Tavassoli F A, Casey H W, Norris H J
Gynecologic and Breast Pathology Department, Armed Forces Institute of Pathology, Washington, DC 20306.
Am J Pathol. 1988 May;131(2):213-34.
A total of 213 treated and 16 control monkeys comprising 12 experimental groups was evaluated for determination of the long-term (10 years) effects of various dosages of a variety of synthetic oral contraceptive steroids on the mammary glands of rhesus monkeys. The steroid hormones included mestranol, ethynerone, a combination of mestranol and ethynerone, chlorethynyl norgestrel plus mestranol, and anagestone acetate plus mestranol. Various degrees of physiologic lobular hyperplasia and lactational changes were observed in association with all of these steroid hormones; these changes appeared dose-dependent. Mestranol caused a proliferative atypia ranging from a minimal to a moderate degree in 8 of 34 (23%) animals, but it was not dose-related. Eleven of 15 monkeys (73%) administered ethynerone developed proliferative atypia, ranging in degree from minimal to severe, including one invasive carcinoma and 2 lesions resembling intraductal carcinoma in the human. The mestranol and ethynerone combination produced a proliferative atypia in 22 of 52 animals (42%), including five identical to intraductal carcinoma in the human and one identical to lobular neoplasia. Of the 40 monkeys administered anagestone acetate and mestranol, 20 (50%) developed proliferative atypias; the atypias ranged from mild to severe and included five resembling intraductal carcinoma in human breast. The chloroethynyl norgestrel and mestranol combination induced proliferative atypia in 25 of 52 monkeys (49%); six of these atypias were severe and indistinguishable from intraductal carcinoma of the human breast; and one, if in the human breast, would reflect a solid variant of an invasive carcinoma. Only 2 of the 16 control monkeys (12%) developed proliferative atypias, and these were of minimal to mild degree. The occurrence of severe degrees of atypia identical to intraductal carcinoma in the human breast and invasive carcinoma associated with hormone administration suggests a carcinogenic effect.

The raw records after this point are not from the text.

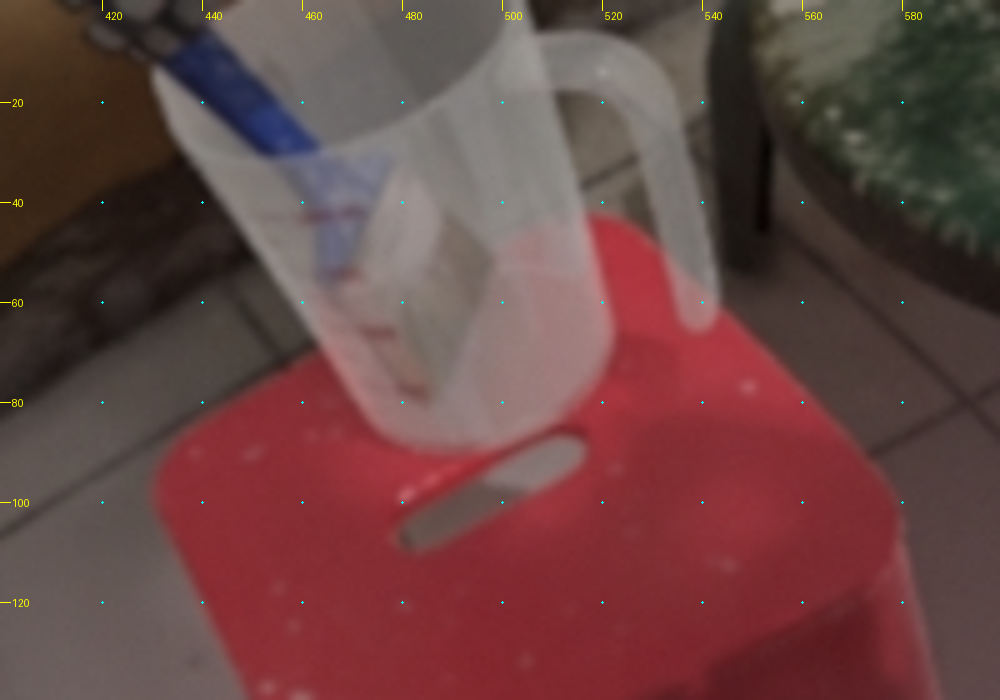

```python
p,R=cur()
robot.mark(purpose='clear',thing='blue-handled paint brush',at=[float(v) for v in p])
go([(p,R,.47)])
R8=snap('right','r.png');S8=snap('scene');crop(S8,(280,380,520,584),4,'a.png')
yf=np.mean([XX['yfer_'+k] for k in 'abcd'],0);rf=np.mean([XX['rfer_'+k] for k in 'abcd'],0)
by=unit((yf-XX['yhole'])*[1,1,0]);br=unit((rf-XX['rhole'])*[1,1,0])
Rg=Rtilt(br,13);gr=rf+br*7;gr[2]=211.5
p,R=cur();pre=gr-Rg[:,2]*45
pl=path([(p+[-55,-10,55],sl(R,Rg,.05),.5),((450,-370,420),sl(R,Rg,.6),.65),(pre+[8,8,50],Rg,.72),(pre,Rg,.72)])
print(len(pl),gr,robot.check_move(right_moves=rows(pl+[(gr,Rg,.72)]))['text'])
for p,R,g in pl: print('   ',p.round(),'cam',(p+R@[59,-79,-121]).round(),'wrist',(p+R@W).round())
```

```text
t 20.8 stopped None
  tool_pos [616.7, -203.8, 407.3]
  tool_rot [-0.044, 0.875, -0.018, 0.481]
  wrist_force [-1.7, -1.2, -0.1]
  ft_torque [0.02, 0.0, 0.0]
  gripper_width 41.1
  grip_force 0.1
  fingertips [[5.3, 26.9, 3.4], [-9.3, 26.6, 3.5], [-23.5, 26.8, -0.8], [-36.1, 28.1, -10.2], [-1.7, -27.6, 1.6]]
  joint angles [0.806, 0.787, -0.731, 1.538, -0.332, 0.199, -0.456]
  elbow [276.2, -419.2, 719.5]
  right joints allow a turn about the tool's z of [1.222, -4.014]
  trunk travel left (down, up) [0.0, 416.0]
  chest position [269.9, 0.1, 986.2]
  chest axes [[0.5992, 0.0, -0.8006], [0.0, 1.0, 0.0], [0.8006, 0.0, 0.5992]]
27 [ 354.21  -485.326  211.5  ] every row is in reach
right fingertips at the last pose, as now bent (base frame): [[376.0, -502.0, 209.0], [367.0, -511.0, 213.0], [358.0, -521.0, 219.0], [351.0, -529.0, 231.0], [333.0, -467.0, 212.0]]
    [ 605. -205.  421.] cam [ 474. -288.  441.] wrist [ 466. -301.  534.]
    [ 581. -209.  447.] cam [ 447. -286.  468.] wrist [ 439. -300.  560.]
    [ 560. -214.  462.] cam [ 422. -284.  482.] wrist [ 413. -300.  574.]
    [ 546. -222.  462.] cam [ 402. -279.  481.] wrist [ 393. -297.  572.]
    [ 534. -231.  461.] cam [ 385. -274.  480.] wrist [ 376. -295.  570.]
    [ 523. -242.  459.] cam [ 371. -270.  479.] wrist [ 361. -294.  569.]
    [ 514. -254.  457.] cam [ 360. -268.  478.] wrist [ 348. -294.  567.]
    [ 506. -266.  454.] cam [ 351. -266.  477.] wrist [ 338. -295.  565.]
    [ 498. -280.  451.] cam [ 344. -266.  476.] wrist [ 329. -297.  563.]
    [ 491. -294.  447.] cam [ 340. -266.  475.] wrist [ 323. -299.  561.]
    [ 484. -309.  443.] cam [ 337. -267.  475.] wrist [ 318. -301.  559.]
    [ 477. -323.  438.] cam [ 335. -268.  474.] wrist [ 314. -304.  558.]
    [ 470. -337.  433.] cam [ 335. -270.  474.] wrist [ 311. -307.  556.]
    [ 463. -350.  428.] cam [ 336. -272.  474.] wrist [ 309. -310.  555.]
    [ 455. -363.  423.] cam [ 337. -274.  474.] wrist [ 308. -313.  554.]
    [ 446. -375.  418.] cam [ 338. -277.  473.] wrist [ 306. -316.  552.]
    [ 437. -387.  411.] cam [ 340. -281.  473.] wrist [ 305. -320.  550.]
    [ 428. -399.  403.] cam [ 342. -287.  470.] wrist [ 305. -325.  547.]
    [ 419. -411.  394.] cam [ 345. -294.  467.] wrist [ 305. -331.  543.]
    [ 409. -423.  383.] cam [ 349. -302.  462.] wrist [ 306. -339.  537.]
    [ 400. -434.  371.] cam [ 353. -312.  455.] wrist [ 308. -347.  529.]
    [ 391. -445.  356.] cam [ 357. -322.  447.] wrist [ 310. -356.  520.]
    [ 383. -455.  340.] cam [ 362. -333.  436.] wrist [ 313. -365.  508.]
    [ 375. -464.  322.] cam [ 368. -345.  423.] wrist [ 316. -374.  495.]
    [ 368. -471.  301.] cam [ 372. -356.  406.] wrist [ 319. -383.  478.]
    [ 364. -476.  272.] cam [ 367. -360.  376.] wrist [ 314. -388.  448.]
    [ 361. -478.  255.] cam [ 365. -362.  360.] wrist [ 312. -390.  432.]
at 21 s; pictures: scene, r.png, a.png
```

对总共213只接受治疗的猴子和16只对照猴子(分为12个实验组)进行了评估,以确定各种剂量的多种合成口服避孕甾体激素对恒河猴乳腺的长期(10年)影响。甾体激素包括炔雌醇甲醚、炔诺酮、炔雌醇甲醚与炔诺酮的组合、氯炔诺孕酮加炔雌醇甲醚以及醋酸甲羟孕酮加炔雌醇甲醚。观察到所有这些甾体激素都伴有不同程度的生理性小叶增生和泌乳变化;这些变化呈剂量依赖性。炔雌醇甲醚在34只动物中的8只(23%)引起了从轻度到中度的增生性异型性,但与剂量无关。给予炔诺酮的15只猴子中有11只(73%)出现了增生性异型性,程度从轻度到重度不等,包括1例浸润性癌和2例类似于人类导管内癌的病变。炔雌醇甲醚与炔诺酮的组合在52只动物中的22只(42%)产生了增生性异型性,包括5例与人类导管内癌相同的病变和1例与小叶肿瘤相同的病变。在给予醋酸甲羟孕酮和炔雌醇甲醚的40只猴子中,20只(50%)出现了增生性异型性;异型性从轻度到重度不等,包括5例类似于人类乳腺导管内癌的病变。氯炔诺孕酮与炔雌醇甲醚的组合在52只猴子中的25只(49%)诱导了增生性异型性;其中6例异型性严重,与人类乳腺导管内癌难以区分;还有1例,如果在人类乳腺中,将表现为浸润性癌的实性变体。16只对照猴子中只有2只(12%)出现了增生性异型性,且程度为轻度到中度。与激素给药相关的严重程度与人类乳腺导管内癌相同的异型性以及浸润性癌的出现提示了致癌作用。